Das Ganze war jedoch auch eine Erinnerung daran, wie selten es für das Publikum geworden ist, gemeinsam etwas zu sehen, was wirklich unerwartet ist. Dies war Live-Fernsehen mit all den potenziellen menschlichen Fehlern, die Live-Fernsehen in seinen Tiefen, aber auch in seinen Höhen mit sich bringen kann – Chaos, Korrektur, Drama, Anmut. Was am Sonntag passierte, war ungefähr dieselbe Mechanik, die der Welt all diese Meme von Left Shark und diese Tätowierungen „Trotzdem bestand sie fort“ und den Begriff „Fehlfunktion der Garderobe“ verlieh: Die Oscars riefen überraschend Fürsorge hervor. Der Best-Picture-Flub ist über Nacht aus ungefähr dem gleichen Grund berüchtigt wie seine Vorgänger: In der hochproduzierten Welt der Massenmedien ist es äußerst selten, dass Erwartungen vereitelt werden.

Wir wissen heutzutage so viel. Wir sind in der Tat sicher von so viel – über Politik und menschliche Psychologie und Hollywood Awards Shows und die richtigen Zutaten von Guacamole. In einer Zeit, in der Google so viele Informationen sofort verfügbar gemacht hat, ist Wissen zu einer Standardpräsenz im amerikanischen Kulturleben geworden.
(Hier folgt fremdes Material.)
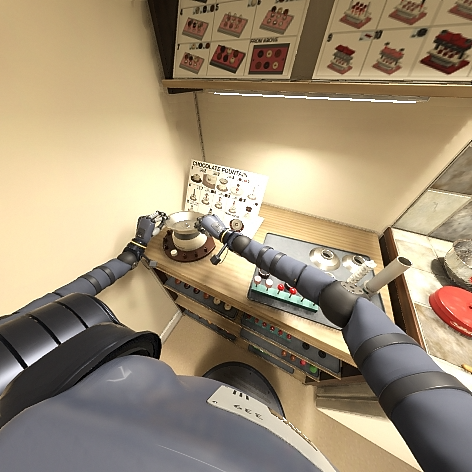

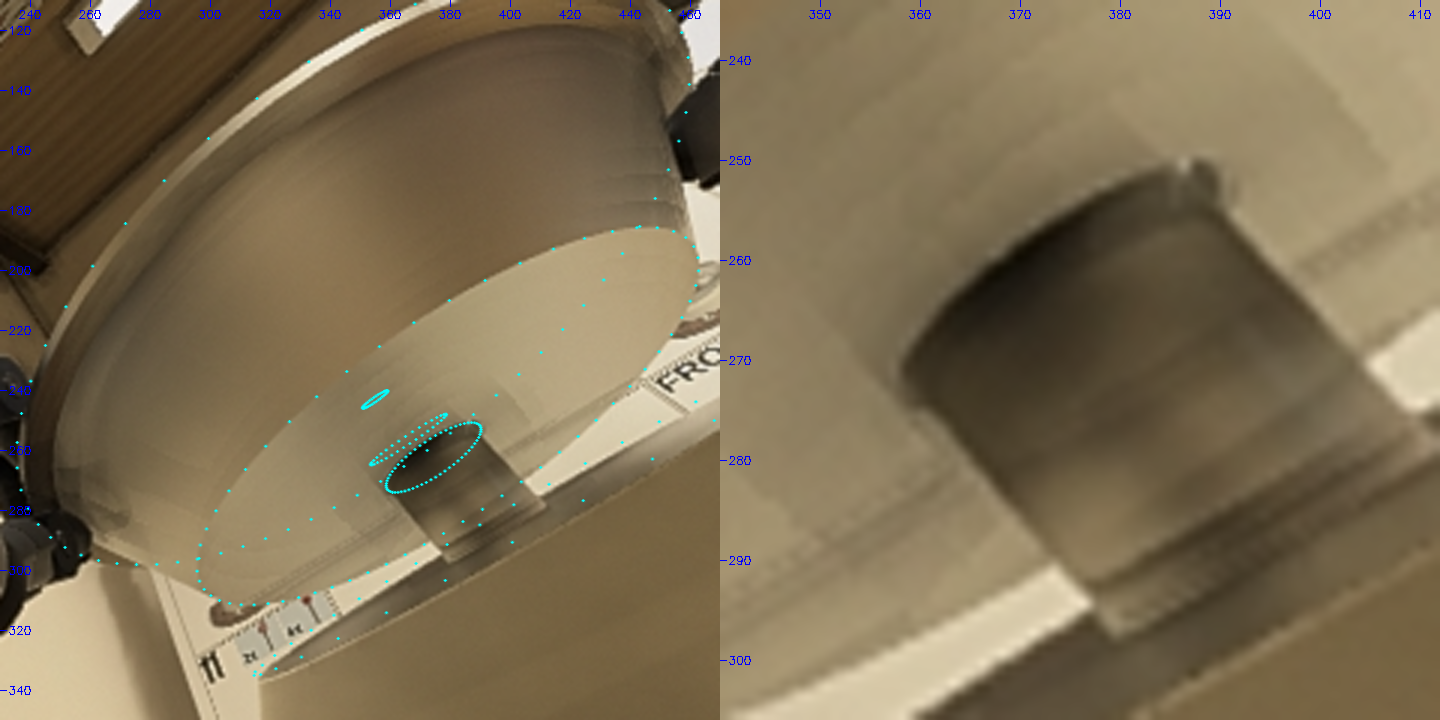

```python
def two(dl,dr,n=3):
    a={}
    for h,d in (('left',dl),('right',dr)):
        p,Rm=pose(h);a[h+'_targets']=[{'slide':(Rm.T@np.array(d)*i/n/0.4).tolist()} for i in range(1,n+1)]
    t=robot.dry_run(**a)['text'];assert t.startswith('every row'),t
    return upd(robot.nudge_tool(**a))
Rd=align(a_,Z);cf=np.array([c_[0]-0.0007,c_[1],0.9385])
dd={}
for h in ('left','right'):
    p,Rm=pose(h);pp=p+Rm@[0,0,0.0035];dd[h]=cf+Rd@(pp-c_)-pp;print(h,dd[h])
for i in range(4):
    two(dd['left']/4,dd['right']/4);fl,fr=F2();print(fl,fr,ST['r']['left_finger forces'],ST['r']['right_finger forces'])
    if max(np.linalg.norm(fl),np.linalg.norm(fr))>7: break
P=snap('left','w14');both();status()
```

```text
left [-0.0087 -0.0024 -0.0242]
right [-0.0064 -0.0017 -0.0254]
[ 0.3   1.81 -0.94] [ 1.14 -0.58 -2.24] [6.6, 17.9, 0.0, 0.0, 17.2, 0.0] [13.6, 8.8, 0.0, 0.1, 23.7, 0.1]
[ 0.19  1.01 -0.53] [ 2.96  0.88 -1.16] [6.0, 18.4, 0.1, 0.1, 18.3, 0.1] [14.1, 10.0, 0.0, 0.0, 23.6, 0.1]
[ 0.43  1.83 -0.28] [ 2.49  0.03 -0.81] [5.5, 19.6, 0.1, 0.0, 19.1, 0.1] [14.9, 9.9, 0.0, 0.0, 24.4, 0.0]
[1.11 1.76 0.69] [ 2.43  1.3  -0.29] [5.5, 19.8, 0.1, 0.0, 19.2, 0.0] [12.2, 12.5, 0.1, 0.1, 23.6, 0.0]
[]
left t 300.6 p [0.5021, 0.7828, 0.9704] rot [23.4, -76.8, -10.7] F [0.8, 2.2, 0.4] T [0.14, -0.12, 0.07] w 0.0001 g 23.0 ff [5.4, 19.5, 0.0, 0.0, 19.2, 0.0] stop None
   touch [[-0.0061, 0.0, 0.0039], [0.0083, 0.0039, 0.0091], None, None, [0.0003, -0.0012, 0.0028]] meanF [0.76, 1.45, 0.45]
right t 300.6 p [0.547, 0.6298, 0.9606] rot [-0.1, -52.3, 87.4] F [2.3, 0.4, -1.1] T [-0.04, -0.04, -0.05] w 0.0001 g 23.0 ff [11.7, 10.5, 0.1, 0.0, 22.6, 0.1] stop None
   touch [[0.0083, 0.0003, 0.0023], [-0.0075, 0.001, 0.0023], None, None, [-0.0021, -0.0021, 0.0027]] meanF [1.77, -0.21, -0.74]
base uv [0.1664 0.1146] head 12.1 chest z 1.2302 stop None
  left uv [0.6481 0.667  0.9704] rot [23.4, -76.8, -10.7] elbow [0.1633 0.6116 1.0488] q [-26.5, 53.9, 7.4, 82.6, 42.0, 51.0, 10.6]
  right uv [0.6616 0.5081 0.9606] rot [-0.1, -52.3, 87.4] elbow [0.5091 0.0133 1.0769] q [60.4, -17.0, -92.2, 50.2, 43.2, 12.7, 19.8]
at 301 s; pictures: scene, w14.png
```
Oooh, diese Show soll exzellent sein. Dieser Film soll schrecklich sein. Sackschalen sind jetzt das Ding. Große kulturelle Ereignisse, das Zeug der Grammys, der Emmys und der Oscars, sind in vielerlei Hinsicht der Höhepunkt dieser Haltung: Wir wissen genau, was wir von ihnen erwarten können. Wir können berichten, dass alles nach Plan lief, weil wir von Anfang an wussten, was sie sein sollten; Wir können diese Berichterstattung auch mit einem Hinweis auf Enttäuschung durchführen. Schließlich gibt es nur wenige Dinge, die langweiliger sind als die Erwartungen erfüllt.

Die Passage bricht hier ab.